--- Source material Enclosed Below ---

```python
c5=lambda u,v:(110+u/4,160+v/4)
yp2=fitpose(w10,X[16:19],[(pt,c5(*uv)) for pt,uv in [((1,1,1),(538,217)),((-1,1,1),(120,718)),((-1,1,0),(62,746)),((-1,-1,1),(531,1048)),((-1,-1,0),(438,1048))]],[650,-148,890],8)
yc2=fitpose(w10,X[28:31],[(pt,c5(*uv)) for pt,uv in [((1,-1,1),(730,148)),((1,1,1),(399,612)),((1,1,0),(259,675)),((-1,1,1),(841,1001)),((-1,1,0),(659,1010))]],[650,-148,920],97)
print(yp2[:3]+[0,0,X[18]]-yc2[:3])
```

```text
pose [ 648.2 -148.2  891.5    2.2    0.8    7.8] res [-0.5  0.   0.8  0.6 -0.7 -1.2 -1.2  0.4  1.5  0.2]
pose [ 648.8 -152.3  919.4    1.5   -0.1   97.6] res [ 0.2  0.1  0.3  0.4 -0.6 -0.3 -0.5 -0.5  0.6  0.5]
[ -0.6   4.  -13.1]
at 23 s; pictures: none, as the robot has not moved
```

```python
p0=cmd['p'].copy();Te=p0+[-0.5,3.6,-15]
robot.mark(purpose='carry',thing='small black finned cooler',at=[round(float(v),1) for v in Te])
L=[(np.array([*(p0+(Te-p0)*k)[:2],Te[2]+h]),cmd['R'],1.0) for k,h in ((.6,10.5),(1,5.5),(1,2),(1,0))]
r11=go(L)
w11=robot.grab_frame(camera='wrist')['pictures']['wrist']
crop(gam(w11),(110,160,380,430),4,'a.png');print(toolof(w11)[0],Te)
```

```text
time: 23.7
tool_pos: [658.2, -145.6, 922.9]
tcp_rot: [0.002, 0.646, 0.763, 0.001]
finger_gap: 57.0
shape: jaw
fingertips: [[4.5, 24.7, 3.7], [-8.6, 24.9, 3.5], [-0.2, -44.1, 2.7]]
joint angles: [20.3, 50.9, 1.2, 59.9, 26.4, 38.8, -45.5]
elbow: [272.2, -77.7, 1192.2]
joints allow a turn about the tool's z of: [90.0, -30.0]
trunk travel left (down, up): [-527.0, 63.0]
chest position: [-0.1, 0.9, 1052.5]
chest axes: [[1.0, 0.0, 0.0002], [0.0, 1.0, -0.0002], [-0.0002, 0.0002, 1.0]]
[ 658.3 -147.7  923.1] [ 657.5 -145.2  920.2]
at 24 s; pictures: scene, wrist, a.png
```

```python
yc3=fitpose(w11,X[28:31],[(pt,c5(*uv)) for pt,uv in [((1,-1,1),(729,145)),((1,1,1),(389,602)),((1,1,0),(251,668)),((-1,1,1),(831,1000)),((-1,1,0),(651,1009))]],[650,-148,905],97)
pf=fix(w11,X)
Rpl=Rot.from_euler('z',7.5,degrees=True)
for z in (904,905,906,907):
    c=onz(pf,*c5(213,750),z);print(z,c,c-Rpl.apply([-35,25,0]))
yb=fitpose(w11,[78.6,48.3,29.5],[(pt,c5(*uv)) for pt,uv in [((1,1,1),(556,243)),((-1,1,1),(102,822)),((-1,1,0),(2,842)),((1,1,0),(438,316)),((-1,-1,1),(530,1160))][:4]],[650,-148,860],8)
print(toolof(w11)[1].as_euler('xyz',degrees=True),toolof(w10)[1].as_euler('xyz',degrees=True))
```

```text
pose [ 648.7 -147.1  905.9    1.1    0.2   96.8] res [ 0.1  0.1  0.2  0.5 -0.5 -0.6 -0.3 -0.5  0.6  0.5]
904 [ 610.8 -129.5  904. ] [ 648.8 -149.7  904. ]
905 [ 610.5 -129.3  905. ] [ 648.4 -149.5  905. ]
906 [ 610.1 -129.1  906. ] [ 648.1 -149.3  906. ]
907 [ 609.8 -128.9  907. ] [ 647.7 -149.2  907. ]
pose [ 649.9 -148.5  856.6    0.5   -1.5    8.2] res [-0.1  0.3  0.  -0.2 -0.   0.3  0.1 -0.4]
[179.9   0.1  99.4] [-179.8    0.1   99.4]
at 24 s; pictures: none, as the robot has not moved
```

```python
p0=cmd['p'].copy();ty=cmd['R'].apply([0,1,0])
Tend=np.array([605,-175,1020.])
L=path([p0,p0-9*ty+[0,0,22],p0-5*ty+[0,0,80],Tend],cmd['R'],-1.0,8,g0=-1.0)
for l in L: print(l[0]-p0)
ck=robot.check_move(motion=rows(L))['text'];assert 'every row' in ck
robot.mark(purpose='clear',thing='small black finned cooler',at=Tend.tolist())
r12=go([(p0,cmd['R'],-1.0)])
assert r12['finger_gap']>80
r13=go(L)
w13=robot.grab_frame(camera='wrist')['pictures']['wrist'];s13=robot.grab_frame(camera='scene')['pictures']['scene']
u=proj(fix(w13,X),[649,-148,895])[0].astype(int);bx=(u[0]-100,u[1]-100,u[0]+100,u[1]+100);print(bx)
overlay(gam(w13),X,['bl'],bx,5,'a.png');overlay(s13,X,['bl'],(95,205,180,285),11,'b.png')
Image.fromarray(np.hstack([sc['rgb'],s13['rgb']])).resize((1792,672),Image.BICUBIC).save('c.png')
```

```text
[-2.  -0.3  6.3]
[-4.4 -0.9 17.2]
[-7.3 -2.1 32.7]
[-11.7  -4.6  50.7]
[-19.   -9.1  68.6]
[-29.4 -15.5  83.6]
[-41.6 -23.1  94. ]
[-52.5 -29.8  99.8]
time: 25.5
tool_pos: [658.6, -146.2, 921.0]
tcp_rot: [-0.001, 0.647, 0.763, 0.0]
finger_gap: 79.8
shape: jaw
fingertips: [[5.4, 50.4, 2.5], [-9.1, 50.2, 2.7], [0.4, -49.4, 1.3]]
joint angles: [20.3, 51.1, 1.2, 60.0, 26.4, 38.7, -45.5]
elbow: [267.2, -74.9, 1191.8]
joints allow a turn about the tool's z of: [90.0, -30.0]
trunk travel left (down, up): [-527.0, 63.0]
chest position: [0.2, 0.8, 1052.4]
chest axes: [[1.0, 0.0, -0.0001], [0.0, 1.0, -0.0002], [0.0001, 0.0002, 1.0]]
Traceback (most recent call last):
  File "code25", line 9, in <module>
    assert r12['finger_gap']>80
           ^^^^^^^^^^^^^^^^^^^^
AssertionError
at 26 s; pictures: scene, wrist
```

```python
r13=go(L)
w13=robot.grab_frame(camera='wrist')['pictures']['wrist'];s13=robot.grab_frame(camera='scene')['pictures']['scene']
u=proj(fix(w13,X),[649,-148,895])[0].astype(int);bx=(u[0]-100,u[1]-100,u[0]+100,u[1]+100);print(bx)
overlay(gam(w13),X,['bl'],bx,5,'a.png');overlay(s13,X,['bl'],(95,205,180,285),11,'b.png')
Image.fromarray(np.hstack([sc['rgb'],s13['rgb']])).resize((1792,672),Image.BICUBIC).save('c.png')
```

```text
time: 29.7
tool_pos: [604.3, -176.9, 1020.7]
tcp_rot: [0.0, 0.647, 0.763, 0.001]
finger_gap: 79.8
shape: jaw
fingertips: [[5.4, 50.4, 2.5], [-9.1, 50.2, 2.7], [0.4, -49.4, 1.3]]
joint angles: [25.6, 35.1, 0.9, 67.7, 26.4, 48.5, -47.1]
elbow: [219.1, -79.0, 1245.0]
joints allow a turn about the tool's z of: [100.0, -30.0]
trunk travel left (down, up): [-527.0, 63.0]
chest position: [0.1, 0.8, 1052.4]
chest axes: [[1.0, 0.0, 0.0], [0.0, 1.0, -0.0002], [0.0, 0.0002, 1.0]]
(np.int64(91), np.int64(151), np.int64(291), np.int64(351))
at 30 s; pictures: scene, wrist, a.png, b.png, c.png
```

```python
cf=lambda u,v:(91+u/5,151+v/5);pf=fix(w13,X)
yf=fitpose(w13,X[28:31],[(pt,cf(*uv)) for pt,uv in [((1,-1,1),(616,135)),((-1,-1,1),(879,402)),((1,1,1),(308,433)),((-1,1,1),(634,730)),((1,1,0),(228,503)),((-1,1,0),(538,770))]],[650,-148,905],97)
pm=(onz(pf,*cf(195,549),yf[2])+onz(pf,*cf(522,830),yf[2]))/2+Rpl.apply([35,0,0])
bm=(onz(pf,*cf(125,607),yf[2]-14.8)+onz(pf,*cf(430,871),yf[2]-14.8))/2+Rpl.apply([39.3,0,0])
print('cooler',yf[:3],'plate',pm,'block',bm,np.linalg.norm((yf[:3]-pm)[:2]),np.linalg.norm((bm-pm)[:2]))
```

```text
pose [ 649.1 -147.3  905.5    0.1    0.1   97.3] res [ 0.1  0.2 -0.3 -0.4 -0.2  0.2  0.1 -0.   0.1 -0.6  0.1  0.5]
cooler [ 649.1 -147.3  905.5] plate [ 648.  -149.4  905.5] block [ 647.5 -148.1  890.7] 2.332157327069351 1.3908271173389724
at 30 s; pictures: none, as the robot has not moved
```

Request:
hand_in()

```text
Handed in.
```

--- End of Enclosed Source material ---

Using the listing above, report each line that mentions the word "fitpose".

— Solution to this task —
yp2=fitpose(w10,X[16:19],[(pt,c5(*uv)) for pt,uv in [((1,1,1),(538,217)),((-1,1,1),(120,718)),((-1,1,0),(62,746)),((-1,-1,1),(531,1048)),((-1,-1,0),(438,1048))]],[650,-148,890],8)
yc2=fitpose(w10,X[28:31],[(pt,c5(*uv)) for pt,uv in [((1,-1,1),(730,148)),((1,1,1),(399,612)),((1,1,0),(259,675)),((-1,1,1),(841,1001)),((-1,1,0),(659,1010))]],[650,-148,920],97)
yc3=fitpose(w11,X[28:31],[(pt,c5(*uv)) for pt,uv in [((1,-1,1),(729,145)),((1,1,1),(389,602)),((1,1,0),(251,668)),((-1,1,1),(831,1000)),((-1,1,0),(651,1009))]],[650,-148,905],97)
yb=fitpose(w11,[78.6,48.3,29.5],[(pt,c5(*uv)) for pt,uv in [((1,1,1),(556,243)),((-1,1,1),(102,822)),((-1,1,0),(2,842)),((1,1,0),(438,316)),((-1,-1,1),(530,1160))][:4]],[650,-148,860],8)
yf=fitpose(w13,X[28:31],[(pt,cf(*uv)) for pt,uv in [((1,-1,1),(616,135)),((-1,-1,1),(879,402)),((1,1,1),(308,433)),((-1,1,1),(634,730)),((1,1,0),(228,503)),((-1,1,0),(538,770))]],[650,-148,905],97)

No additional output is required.